2017级年级组 许丽娟
说起化一,我家先生总是如数家珍。作为化一从吉化电石厂中学分立时的第一批学子,他见证了这座学校20世纪80年代的变迁。每每说起,总是令人身临其境,这座校园的形象也日渐在脑海丰满立体起来。那些人那些事带着历史的温度,活跃在时光的隧道里,一如昨天般栩栩如生。
今天就让我采撷其中几个片段,一起领略我家先生口中的化一,感受那时这座学府别样的风采,作为化一建校60年的礼赞。
为了便于讲述,文中采取第一人称。
化一的教学楼
1980年,我刚上中学,我所在的班是电石厂中学初一的三个重点班之一。初一下半学期,班主任与我们讲要成立一个重点中学——化一,让同学们都使使劲,争取考上。
我当时没有什么考重点中学上大学的概念,也没啥太多的想法,就是好好学习呗。
一切都顺理成章,又自然而然,我考上了化一。
当时的化一是一幢小楼,其实是我们初一时电石中学的分校,坐西朝东一共三层,有两个门。这幢小楼里不只有化一,北边的门是另一所学校,好像是电石厂技校。没有单独的操场,和其他单位独身职工共用一块四五个篮球场大小的活动场所。当时没有初中高中的说法,统称就是中学四年,每个年级两个班,一共8个班。
在这里,我才知道来到这个学校是为了将来能考上大学。在“学好数理化走遍全天下”的年代,考上大学是每个学生、年轻人的终极梦想。而这样的一幢红砖小楼,搭建起我们实现梦想的桥梁。
1982年8月份,初三开学,我们搬到了一栋新的大楼里读书,就是现在化一的校址——武汉路25号。
刚开学时,许多配套设施都没弄好,楼后的操场也谈不上是操场,施工留下的器具还没有搬走,有深坑,有土包,有水洼,有沙堆,没办法进行任何体育活动,每天上课时伴随着我们的是施工车的轰鸣声。

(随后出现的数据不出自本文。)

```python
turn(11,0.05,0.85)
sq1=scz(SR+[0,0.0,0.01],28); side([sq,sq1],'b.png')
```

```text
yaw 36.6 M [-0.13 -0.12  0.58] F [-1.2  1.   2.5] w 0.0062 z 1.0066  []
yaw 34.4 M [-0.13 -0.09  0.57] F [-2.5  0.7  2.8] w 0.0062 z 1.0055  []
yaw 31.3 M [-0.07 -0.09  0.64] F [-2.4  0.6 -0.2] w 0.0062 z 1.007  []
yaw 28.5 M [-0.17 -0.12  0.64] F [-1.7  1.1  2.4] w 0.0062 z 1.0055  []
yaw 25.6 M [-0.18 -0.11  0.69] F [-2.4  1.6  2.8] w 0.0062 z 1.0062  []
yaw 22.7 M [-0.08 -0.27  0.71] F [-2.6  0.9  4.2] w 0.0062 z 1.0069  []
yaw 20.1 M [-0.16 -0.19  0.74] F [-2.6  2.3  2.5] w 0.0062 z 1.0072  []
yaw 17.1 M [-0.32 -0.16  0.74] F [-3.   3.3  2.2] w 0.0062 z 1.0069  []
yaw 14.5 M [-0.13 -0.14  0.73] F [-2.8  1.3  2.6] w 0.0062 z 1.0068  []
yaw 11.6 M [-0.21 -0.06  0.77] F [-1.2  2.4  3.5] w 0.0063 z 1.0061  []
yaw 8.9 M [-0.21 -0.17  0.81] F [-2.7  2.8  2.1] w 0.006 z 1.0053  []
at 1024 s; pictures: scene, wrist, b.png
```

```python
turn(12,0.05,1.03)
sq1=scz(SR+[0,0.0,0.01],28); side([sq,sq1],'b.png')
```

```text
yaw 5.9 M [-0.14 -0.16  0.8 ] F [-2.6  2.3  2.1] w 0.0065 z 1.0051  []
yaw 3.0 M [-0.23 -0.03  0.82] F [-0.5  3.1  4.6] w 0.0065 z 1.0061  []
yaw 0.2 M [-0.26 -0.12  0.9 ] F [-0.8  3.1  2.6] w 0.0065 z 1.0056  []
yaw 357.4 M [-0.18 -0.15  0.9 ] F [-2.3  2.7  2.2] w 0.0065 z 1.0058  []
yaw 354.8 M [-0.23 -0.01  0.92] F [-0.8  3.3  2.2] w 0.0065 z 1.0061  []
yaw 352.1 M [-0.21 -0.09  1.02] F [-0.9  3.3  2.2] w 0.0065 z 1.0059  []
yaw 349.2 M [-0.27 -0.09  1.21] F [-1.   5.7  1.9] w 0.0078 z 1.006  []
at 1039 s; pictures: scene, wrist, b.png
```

但,毕竟一切都是新的。有了自己独立的教学楼,化一真正有了自己一个崭新的形象。
接下来,我们度过了在化一最独特、最难忘的一段时光。近两个月时间,每天下午3点到5点全校学生大扫除,主要任务就是把水磨石地面擦出来,把全楼的玻璃擦干净。一共只有8个班级的学生,要把整个5层楼的所有教室都清理出来,还有一个挨一个全是窗户的走廊北侧、老师的办公区、三部楼梯以及西侧从一楼到五楼的各类实验室。
活,其实很脏、很累,但终于有了自己的家,每个人满怀着这种朴素的感情,干得都很认真、都很卖力。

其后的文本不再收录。